Awalnya, Komisi Pemilihan Umum (KPU) Kabupaten Sampang menetapkan tiga pasangan calon. Namun, hasil pemungutan suara awal digugat ke Mahkamah Konstitusi (MK) terkait data pemilih. MK kemudian memerintahkan pemungutan suara ulang (PSU) di seluruh TPS, yang digelar pada 27 Oktober 2018.
Bupati petahana, Fadhilah Budiono, tidak dapat mencalonkan kembali karena telah menjabat tiga periode.

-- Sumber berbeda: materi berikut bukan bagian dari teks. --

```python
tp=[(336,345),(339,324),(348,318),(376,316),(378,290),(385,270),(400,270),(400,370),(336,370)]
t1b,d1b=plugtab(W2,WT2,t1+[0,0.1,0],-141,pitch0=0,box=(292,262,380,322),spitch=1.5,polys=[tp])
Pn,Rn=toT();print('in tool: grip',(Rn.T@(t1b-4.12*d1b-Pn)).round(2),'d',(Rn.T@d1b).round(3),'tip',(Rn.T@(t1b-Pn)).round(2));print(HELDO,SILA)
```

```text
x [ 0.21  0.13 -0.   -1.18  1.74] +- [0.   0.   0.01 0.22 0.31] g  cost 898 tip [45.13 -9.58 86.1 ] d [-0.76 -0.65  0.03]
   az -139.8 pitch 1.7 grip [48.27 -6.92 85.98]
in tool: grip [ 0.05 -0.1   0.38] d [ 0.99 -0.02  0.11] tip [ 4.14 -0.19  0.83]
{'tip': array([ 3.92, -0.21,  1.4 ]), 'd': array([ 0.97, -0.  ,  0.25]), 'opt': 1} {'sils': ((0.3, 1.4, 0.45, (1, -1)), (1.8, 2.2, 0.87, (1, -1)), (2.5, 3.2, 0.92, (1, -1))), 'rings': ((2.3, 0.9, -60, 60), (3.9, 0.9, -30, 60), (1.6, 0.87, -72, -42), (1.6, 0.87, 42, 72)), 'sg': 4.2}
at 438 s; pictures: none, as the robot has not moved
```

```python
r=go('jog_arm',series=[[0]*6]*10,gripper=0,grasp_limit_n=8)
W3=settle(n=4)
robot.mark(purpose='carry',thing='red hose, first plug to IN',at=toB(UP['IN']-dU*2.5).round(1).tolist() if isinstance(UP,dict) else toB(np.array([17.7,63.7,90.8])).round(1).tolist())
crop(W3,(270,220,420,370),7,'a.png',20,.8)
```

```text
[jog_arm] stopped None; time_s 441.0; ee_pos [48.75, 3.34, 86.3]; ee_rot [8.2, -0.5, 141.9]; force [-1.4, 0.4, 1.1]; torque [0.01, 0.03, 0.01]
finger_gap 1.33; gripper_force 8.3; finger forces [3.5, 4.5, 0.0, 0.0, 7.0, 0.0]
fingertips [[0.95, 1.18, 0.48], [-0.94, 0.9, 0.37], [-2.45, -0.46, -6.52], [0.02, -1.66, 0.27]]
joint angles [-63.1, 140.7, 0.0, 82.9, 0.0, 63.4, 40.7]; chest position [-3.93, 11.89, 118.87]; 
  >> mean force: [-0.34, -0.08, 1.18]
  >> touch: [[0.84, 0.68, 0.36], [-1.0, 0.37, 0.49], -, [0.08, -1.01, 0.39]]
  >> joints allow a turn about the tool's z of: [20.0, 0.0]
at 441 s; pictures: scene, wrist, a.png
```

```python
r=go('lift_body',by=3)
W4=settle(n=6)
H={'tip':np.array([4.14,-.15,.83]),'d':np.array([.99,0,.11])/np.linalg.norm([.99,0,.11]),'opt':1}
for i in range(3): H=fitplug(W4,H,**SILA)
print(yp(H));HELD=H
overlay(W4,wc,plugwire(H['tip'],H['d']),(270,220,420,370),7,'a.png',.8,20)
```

KPUD Sampang telah menetapkan tiga pasang kandidat peserta Pilbup Sampang 2018.[1] Pada 13 Februari lalu, KPUD Sampang telah mengundi nomor urut peserta Pilbup Sampang 2018.[2][3]
Pasangan nomor urut 2 (*Mantap*) menggugat hasil ke MK dengan alasan banyaknya pemilih bermasalah dalam DPT. MK mengabulkan sebagian gugatan dan memerintahkan PSU di seluruh TPS setelah perbaikan DPT.[6][7]
PSU dilaksanakan pada 27 Oktober 2018 dengan tingkat partisipasi pemilih sekitar 75%.
Penetapan pasangan calon terpilih
Komisi Pemilihan Umum (KPU) Kabupaten Sampang resmi menetapkan pasangan Slamet Junaidi – Abdullah Hidayat sebagai Bupati dan Wakil Bupati Sampang terpilih dalam Pilkada 2018. Penetapan dilakukan melalui rapat pleno terbuka pada 7 Desember 2018, tiga hari setelah keluarnya putusan Mahkamah Konstitusi Nomor 38/PHP.BUP-XVI/2018.[8][9]
Pelantikan pasangan calon
Pasangan BupatiSampang dan Wakil Bupati Sampang terpilih, Slamet Junaidi – Abdullah Hidayat, awalnya dijadwalkan menjabat untuk periode 2018–2023 sebagaimana kepala daerah lain hasil pilkada serentak 2018. Namun, akibat adanya pemungutan suara ulang (PSU) sesuai putusan Mahkamah Konstitusi, penetapan pasangan terpilih baru dilakukan pada Desember 2018.